PSF: Oh, good! (laughs)

JL: It's wrong, and they should end it. That's about it.

PSF: (laughs) Yeah, pretty much. I interviewed John Doe recently, and he talked about your radio show…

JL: Oh, right, yeah! We had a great time when he came in.

PSF: Yeah, he's something else. I laughed pretty much laughed throughout the whole interview!

JL: Yeah. He's a very charming old L.A. punk rocker.

PSF: Very much, you know? (Both laugh) So, having my own radio show is my secret dream. So I want to ask you about your radio show. How did that come about?

JL: Well, Norm Weiner at ‘XRT started askin' me about doing a radio show something like 4 years ago. And nothing ever happened! (Both laugh) He said, "If you want me to do it, I'll do it." The way corporate radio works is pretty glacial, you know, and they have to kind of eke out a space where they can put a show in that was totally free form. It's a heavily, kind of like, what's the word I mean? Heavily programmed station. It is a big commercial rock station. [They said] this will be two hours on a Tuesday night from 10 to Midnight, which was the old John Peel slot. When they say that, I was like, yeah, I'll definitely do it.

PSF: Yeah. He was something.

JL: He's what I used to listen to. It's just a great slot.

PSF: So, is it strange interviewing people now, after how many times you've been interviewed?

JL: I never really interview anyone. We just have a chat, you know? I never really ask any questions. People come in and play, and then I ask them what they just played, basically. Lots of people bring in their laptops, they have lots of music on their laptops. Tim Rutili from Caliphone brought in his cell phone. He had loads of messages people left. And the show is on this week, and we actually, he's done a lot of film and soundtrack music, so we wanted to play some of that. But he said it really wouldn't work without people acting on the top of it. So there was a play that me and him acted a little bit on top of his soundtrack music, which was pretty ludicrous. Basically, we can do anything we want on the show. So, it's good. (laughs)

PSF: Now, is it live or does it get edited?

JL: It depends. A lot of times guests come in and you can't get them in at 10 o'clock on a Tuesday night. So, I've done a few live ones. Sally [Timms] came in and did a live one, Kelly Hogan did a live one. When you've got people come in through town – like we had Robyn Hitchcock, Johnny Marr, Graham Parker. They come up whenever they can come in.

PSF: Who was one of your best people to come in? One of your favorite guests?

JL: It was great, actually, I think Robyn Hitchcock was probably the best. Because it was so early on in the process, I really didn't know what I was doing. He was just excellent, you know. So, it kind of set the tone for the whole thing, when we realized it was just, you know, two musicians havin' a chat, basically. And it wasn't like I'm the DJ or anything like that.

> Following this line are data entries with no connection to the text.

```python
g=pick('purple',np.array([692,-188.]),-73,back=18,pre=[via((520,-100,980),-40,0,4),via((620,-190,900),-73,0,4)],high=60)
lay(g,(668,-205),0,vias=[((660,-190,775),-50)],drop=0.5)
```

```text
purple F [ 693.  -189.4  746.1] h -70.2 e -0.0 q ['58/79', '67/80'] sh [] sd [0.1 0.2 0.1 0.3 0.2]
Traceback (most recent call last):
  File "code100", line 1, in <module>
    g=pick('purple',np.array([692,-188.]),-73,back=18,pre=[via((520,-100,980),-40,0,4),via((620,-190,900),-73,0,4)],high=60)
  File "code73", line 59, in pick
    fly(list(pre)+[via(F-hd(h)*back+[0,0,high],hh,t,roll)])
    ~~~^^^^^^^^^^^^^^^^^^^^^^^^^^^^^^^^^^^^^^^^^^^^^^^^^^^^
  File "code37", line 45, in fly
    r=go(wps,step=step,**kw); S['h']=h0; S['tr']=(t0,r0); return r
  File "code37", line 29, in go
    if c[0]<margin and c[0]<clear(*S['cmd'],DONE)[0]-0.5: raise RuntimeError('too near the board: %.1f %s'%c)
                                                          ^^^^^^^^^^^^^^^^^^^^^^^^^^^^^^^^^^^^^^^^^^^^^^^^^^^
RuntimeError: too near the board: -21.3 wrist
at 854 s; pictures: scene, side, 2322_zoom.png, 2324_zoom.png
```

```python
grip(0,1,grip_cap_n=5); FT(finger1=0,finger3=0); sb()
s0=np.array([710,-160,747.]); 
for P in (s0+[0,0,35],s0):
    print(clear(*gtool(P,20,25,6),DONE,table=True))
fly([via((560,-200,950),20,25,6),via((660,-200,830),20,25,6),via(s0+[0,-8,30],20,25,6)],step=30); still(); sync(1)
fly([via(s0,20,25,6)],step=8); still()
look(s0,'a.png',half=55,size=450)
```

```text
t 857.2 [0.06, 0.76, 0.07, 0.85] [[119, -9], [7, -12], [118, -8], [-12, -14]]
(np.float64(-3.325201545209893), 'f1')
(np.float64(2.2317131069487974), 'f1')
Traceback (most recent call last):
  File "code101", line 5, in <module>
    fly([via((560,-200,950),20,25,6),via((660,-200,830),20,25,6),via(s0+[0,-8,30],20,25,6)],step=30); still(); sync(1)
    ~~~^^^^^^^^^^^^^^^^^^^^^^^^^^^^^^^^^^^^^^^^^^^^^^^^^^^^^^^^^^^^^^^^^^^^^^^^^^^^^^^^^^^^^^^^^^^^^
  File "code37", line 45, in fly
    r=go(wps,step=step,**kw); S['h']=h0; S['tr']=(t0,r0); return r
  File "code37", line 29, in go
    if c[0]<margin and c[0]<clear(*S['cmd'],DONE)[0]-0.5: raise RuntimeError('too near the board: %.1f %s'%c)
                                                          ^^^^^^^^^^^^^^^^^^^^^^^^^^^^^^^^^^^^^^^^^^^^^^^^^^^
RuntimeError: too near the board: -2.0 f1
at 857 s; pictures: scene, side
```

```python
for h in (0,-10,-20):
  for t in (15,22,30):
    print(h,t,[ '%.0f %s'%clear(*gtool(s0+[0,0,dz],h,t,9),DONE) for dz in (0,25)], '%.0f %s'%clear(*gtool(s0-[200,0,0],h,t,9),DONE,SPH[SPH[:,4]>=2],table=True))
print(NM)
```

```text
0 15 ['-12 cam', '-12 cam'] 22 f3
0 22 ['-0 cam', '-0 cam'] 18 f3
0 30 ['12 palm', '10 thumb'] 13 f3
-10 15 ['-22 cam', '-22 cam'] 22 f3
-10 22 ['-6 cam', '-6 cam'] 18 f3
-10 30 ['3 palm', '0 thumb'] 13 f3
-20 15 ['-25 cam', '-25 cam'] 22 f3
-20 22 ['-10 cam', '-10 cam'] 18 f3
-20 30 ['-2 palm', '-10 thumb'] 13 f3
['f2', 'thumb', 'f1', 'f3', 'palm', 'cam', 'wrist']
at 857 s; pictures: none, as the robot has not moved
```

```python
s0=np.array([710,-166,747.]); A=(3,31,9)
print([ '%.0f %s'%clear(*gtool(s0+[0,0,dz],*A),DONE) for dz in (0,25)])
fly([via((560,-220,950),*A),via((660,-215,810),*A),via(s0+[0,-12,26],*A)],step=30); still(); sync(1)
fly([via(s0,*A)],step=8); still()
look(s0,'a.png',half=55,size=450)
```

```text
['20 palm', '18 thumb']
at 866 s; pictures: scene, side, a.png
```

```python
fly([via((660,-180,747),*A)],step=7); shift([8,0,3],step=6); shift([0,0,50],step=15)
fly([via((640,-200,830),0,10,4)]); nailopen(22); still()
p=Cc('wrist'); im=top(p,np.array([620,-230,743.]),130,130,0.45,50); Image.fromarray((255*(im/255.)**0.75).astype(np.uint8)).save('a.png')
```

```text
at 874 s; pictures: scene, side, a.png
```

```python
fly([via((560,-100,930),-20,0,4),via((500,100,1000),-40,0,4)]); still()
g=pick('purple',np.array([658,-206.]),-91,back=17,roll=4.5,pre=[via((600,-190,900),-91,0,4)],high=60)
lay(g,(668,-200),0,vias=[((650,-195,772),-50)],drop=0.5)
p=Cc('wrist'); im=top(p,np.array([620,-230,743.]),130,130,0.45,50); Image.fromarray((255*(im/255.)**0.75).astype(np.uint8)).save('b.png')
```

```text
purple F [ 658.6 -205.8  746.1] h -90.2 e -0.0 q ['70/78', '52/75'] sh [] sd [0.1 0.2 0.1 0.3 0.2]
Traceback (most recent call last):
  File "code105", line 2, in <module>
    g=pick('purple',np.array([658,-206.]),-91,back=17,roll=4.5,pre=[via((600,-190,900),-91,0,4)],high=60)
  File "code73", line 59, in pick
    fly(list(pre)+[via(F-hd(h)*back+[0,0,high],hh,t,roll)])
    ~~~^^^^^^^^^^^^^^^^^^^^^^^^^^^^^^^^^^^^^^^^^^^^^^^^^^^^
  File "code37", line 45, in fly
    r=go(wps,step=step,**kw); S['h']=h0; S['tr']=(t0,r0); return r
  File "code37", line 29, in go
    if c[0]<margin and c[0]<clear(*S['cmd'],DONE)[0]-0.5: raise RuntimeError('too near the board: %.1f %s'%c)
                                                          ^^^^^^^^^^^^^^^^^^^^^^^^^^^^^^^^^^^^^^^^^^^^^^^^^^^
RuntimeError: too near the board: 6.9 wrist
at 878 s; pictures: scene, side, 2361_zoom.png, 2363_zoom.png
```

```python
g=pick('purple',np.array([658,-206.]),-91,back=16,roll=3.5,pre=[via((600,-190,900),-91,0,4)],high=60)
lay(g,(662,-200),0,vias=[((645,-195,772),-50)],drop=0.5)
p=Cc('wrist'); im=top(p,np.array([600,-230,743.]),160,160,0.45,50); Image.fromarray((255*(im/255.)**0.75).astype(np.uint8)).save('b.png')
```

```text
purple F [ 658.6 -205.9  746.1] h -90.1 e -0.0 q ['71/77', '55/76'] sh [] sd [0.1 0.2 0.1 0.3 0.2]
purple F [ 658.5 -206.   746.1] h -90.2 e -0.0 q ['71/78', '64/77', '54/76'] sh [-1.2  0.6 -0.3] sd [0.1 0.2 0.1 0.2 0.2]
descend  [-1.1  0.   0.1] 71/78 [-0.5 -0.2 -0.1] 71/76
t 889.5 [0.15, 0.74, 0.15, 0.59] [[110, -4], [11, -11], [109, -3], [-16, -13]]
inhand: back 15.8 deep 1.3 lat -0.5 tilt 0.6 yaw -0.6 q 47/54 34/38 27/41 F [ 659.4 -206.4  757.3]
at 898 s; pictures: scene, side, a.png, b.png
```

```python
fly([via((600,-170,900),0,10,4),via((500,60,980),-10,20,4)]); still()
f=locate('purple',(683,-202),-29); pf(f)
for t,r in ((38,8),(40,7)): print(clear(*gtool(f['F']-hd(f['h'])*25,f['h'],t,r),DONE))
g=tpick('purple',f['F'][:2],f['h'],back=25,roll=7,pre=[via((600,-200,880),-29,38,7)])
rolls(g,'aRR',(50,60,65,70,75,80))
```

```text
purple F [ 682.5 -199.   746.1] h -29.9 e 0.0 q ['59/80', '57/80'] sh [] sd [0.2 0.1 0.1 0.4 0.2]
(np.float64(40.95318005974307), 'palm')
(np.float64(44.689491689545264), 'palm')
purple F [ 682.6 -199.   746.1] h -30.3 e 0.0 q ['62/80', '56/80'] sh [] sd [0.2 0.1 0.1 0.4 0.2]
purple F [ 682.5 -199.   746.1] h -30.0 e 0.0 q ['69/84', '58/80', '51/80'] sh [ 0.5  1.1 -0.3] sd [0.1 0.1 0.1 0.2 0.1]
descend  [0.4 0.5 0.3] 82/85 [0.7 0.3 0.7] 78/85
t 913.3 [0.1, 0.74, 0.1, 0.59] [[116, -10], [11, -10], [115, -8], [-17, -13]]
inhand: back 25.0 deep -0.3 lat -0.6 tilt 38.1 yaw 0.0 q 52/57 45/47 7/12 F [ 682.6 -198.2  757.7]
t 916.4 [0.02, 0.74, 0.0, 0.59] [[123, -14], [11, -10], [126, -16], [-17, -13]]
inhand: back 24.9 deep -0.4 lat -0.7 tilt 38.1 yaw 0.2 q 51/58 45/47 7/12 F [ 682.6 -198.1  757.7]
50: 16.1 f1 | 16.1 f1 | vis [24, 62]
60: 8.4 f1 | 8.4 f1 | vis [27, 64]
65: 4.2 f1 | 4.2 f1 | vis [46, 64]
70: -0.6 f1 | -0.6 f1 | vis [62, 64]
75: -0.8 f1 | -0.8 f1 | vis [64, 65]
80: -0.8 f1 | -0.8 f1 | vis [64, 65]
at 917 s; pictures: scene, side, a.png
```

PSF: Yeah, I just love the whole concept, and that…

JL: It's like their reaction to what's going on with satellite radio and stuff like that. It's a lot healthier than this kind of extreme genre stratification they have on satellite radio now where you can just program in exactly what you want to listen to and everything else. If anyone listens to our show, you know, they never know what they're gonna get. The guy who runs the station really hates bluegrass and opera. So the first show we did was mostly bluegrass and opera.

PSF: (laughs) Oh, man. They don't tell you what to do at all?

JL: As long as there's no swearin' in it. [A small voice pipes up in the background, Jon's eight-year-old. "There's swearing!"]

JL: Fish? I never said fish in a song! [Jon's son says something else]

JL: (mock sternly) Oh. Hey. Silence.

PSF: (laughs) Can I get a quote there?

JL: My eight-year-old is tellin' me off for my language. So...

PSF: (laughs) I wanted to also talk to you about your artwork. Being someone that graduated from art school and then couldn't pick up a paint brush again for about eight years after going through all that mind stuff they put you through -- when I read that about you, I thought, "Wow, I really want to talk to someone who went through that too."

JL: With me, it was almost... you know what? It probably was about eight years. I kind of got out in '81. And it was about '87, '88 when I finally started just doin' little paintings for my friends as gifts, you know? But I really didn't do anything for the longest time.

PSF: And it makes you feel terrible – well, it made me feel terrible. Because people kept asking me, "But you went to art school! And you're an artist! And why aren't you…?" And I just couldn't even explain it. I just couldn't do it.

JL: Well, I did draw, but I drew kind of little cartoons. I got into drawing things for magazines and stuff like that.

PSF: Yeah, sort of what you do when you're a teenager and it kind of like relaxes you again. [mishearing him and thinking he said drawing from magazines]

JL: Yeah, but I never thought about making art with a big "A."

PSF: Well, what was your style like in art school?

JL: Not ‘til I came to Chicago did I really think about doin' art. When I moved to Chicago I just had a lot of time on my hands…for my thoughts, somewhat. So.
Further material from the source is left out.